A função social é inerente a todo direito subjetivo privado ou público, ou seja, economia mista

O grande jurista francês, Leon Duguit (1859-1928) sempre foi bem próximo da Igreja. Duguit desenvolveu idéias do sansimonismo cristão. Estas idéias de Saint Simon, mais católico que qualquer coisa, influenciaram o livro “Política positiva” (I/154-155), de Augusto Comte, que ensinava que “cada cidadão constitui”, sob certo aspecto, “um funcionário público”, com “atribuições” que “determinam” ”as obrigações e as pretensões”. Trata-se de um “princípio universal”. Cada ato tem uma “função social”.

O livro de Duguit, “As transformações gerais do direito privado depois do Código de Napoleão”, esboçam boa crítica ao capitalismo. Estas idéias foram ampliadas nos textos de Karl Renner, Campion e Louis Josserand. A mesma tônica em Suarez, e também na Escola tomista cultural-histórica, de Zigliara, Liberatore, Taparelli e outros, que acentua as circunstâncias históricas e sociais, na formação do Direito. O mesmo no melhor do historicismo jurídico e econômico. 

Também estão em Anton Menger, no socialismo jurídico.
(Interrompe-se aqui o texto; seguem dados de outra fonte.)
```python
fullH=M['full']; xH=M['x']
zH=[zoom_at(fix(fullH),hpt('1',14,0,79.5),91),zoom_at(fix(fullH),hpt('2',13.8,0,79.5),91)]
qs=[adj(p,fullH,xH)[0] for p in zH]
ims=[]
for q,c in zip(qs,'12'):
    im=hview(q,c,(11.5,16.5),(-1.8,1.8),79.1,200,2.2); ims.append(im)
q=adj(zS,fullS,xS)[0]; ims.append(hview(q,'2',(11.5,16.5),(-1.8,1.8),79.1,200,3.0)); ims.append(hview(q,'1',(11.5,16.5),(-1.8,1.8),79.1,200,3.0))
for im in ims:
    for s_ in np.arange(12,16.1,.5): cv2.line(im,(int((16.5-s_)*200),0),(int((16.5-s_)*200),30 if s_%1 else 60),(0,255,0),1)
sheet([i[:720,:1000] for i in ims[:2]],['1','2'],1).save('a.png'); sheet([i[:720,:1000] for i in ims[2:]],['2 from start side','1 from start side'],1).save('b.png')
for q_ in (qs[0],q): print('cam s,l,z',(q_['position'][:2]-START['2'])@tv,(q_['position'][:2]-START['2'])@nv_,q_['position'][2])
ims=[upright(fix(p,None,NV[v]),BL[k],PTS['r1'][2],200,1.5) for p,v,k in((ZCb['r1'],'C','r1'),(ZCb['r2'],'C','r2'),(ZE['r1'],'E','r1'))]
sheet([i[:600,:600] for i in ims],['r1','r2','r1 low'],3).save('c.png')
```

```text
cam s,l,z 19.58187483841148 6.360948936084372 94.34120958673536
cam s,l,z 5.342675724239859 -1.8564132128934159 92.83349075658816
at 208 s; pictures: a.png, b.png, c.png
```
E estão nos grandes juristas franceses, que interpretaram o melhor das ideias da Revolução francesa em boa harmonia com as ideias cristãs, pois as ideias cristãs foram as matrizes principais do melhor da Democracia. 

O conceito de “função social” (destacado por Pio XI, João XXIII e João Paulo II) significa “finalidade”, ponto destacado por Aristóteles e pela escolástica.

A idéia de causa final ou finalidade foi também resgatada por Ihering.

Função ou finalidade social significa dizer que todo direito subjetivo privado ou público, toda forma de apreensão e fruição de bens (e condutas etc) privado, toda conduta, deve estar subordinado ao bem comum, ao bem da sociedade.

Os melhores textos de Saint-Simon, Comte, Ihering ou Duguit são desdobramentos das concepções políticas, sociais e jurídicas do cristianismo, que nasceram, no prisma humano, da síntese entre humanismo hebraico e da Paidéia (cf. Bruno Bauer e Engels, e o mesmo ponto estava em Hegel, que descreveram esta síntese).

Bem próximo de Duguit há Roscoe Pound (“O espírito da common law”, 1921), Harold Laski (“Estudos sobre o problema da soberania”, “Fundações da soberania” e “Autoridade no Estado moderno”), Gurvitch, G.D.Cole, Hugo Krabbe e outros. São também as mesmas ideias de Maurice Hauriou, Durkheim, Robert Dahl e outros.  No fundo, é a fórmula de Mounier, a sociedade deve ser o máximo possível pautado pela socialização e pela personalização, em boa síntese. Idem para Teilhard e Merton. As mesmas ideias estavam em Bergson, Alceu e no melhor da Doutrina social da Igreja, especialmente na França e na Bélgica. 

Todos estes autores buscaram o mesmo do ideal cristão-judaico, o ideal natural e humano: uma democracia social, não-capitalista, popular. Democracia política, econômica, cultural, social, em boa síntese.

Há um fundo jusnaturalista na fundamentação sociológica do direito, de Duguit. Tanto na estrutura geral de suas ideias como ao considerar a “Declaração dos direitos do homem”, de 1789, como princípios inderrogáveis, que obrigavam o Estado francês, que não podiam ser revogados. Ou seja, os direitos humanos naturais explicitados obrigam ao Estado, estão acima do Estado, o que é exatamente o núcleo da tese jusnaturalista.

Um exemplo da formulação destas idéias está na teoria da “successivae aggregationis”, das sucessivas agregações, exposta por Alfred Fouillée. Este autor, sempre muito elogiado pelos doutrinadores católicos, escreveu obras importantes como “A psicologia das idéias-forças” (1893), “A propriedade social e a democracia” (1904), “O moralismo de Kant e o amoralismo contemporâneo” (1904), “A moral das idéias-forças” (1908) e “O socialismo e a sociologia reformista” (1909). A sociedade tem, implícito ou explícito, um “pacto quodam generali” (pacto geral, decisão de viver juntos) e este nascem de milhões de pactos (decisões, explicitações das ideias práticas do povo, do direito natural, da lei social) parciais, que formam a sociedade e a autoridade através de milhares de pactos parciais que desembocam na sociedade.

As ideias de propriedade social, de comunitarismo, de institucionalismo, de estruturalismo, de socialismo reformista, de tecnocracia (Veblen), todas estas ideias contêm, implícitas ou explicitamente, em germes ou desenvolvidas, várias das grandes verdades da doutrina da Igreja, sobre economia mista, regime misto, mediania, socialismo participativo, democracia popular, Estado social etc.